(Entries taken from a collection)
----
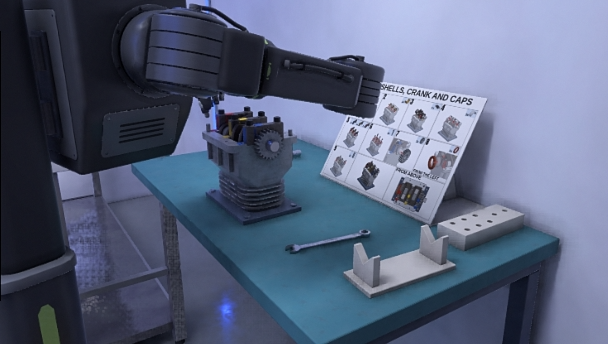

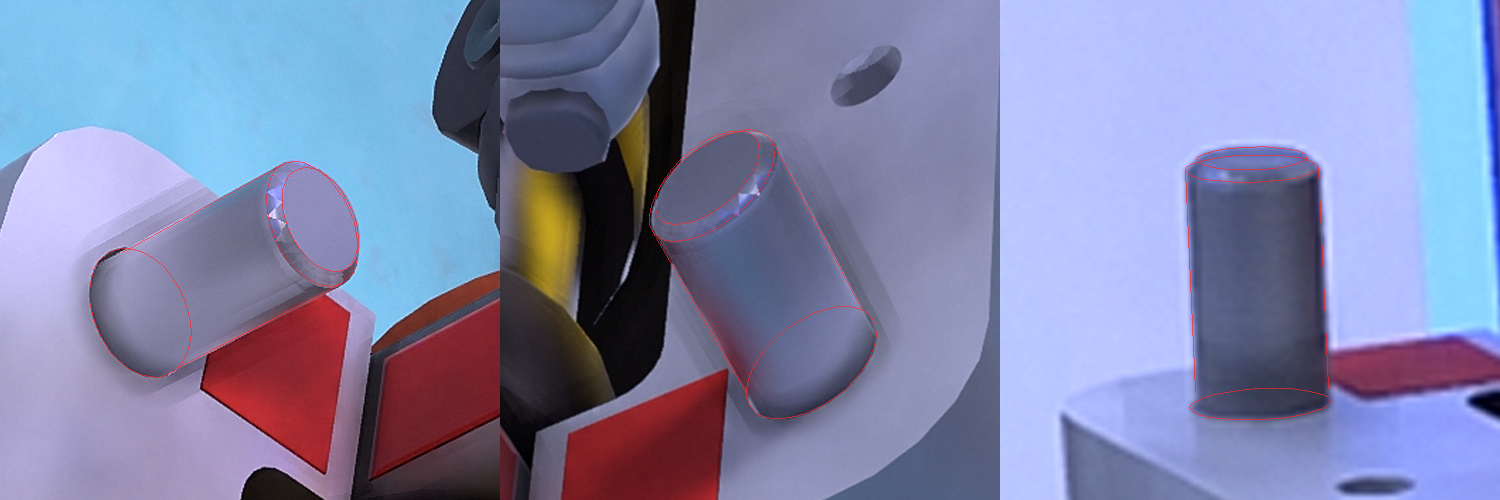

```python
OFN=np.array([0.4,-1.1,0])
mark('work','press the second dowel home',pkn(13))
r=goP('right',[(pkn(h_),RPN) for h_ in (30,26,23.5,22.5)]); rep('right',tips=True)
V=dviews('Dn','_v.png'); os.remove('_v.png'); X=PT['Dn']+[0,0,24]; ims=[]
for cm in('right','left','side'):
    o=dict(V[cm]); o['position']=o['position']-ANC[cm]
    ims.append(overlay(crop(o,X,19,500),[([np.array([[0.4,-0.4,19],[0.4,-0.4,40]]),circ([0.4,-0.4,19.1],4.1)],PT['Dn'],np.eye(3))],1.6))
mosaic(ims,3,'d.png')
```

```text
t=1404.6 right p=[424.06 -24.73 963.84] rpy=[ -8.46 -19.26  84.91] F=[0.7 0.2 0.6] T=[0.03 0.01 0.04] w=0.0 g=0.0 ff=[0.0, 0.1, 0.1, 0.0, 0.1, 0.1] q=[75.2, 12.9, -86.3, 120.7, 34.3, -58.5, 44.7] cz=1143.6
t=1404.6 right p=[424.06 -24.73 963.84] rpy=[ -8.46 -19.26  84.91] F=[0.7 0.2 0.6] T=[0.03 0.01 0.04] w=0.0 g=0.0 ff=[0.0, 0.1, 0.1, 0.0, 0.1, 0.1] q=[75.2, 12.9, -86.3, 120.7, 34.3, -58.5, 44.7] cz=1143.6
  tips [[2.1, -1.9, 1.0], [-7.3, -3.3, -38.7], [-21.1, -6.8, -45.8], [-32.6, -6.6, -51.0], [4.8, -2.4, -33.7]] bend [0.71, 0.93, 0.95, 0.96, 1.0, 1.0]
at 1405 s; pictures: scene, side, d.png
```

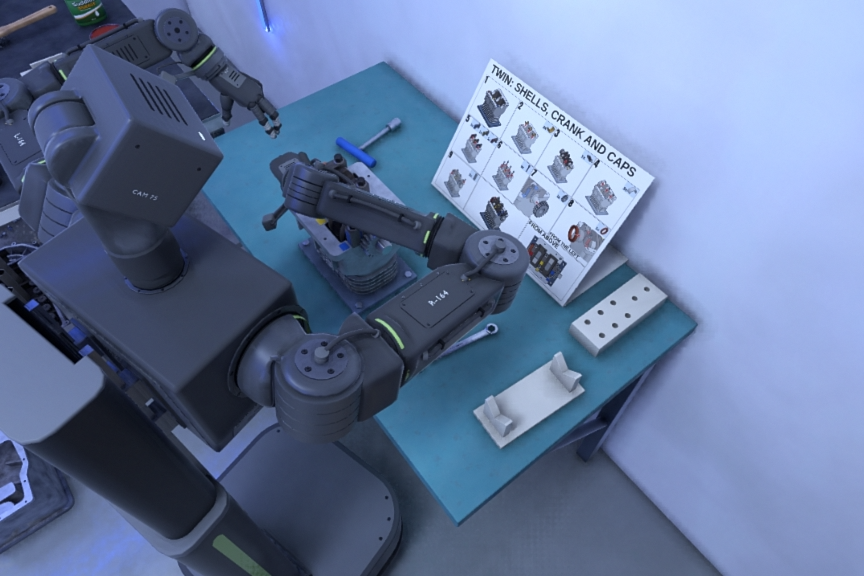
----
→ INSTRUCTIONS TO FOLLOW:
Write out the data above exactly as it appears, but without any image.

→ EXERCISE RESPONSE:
```python
OFN=np.array([0.4,-1.1,0])
mark('work','press the second dowel home',pkn(13))
r=goP('right',[(pkn(h_),RPN) for h_ in (30,26,23.5,22.5)]); rep('right',tips=True)
V=dviews('Dn','_v.png'); os.remove('_v.png'); X=PT['Dn']+[0,0,24]; ims=[]
for cm in('right','left','side'):
    o=dict(V[cm]); o['position']=o['position']-ANC[cm]
    ims.append(overlay(crop(o,X,19,500),[([np.array([[0.4,-0.4,19],[0.4,-0.4,40]]),circ([0.4,-0.4,19.1],4.1)],PT['Dn'],np.eye(3))],1.6))
mosaic(ims,3,'d.png')
```

```text
t=1404.6 right p=[424.06 -24.73 963.84] rpy=[ -8.46 -19.26  84.91] F=[0.7 0.2 0.6] T=[0.03 0.01 0.04] w=0.0 g=0.0 ff=[0.0, 0.1, 0.1, 0.0, 0.1, 0.1] q=[75.2, 12.9, -86.3, 120.7, 34.3, -58.5, 44.7] cz=1143.6
t=1404.6 right p=[424.06 -24.73 963.84] rpy=[ -8.46 -19.26  84.91] F=[0.7 0.2 0.6] T=[0.03 0.01 0.04] w=0.0 g=0.0 ff=[0.0, 0.1, 0.1, 0.0, 0.1, 0.1] q=[75.2, 12.9, -86.3, 120.7, 34.3, -58.5, 44.7] cz=1143.6
  tips [[2.1, -1.9, 1.0], [-7.3, -3.3, -38.7], [-21.1, -6.8, -45.8], [-32.6, -6.6, -51.0], [4.8, -2.4, -33.7]] bend [0.71, 0.93, 0.95, 0.96, 1.0, 1.0]
at 1405 s; pictures: scene, side, d.png
```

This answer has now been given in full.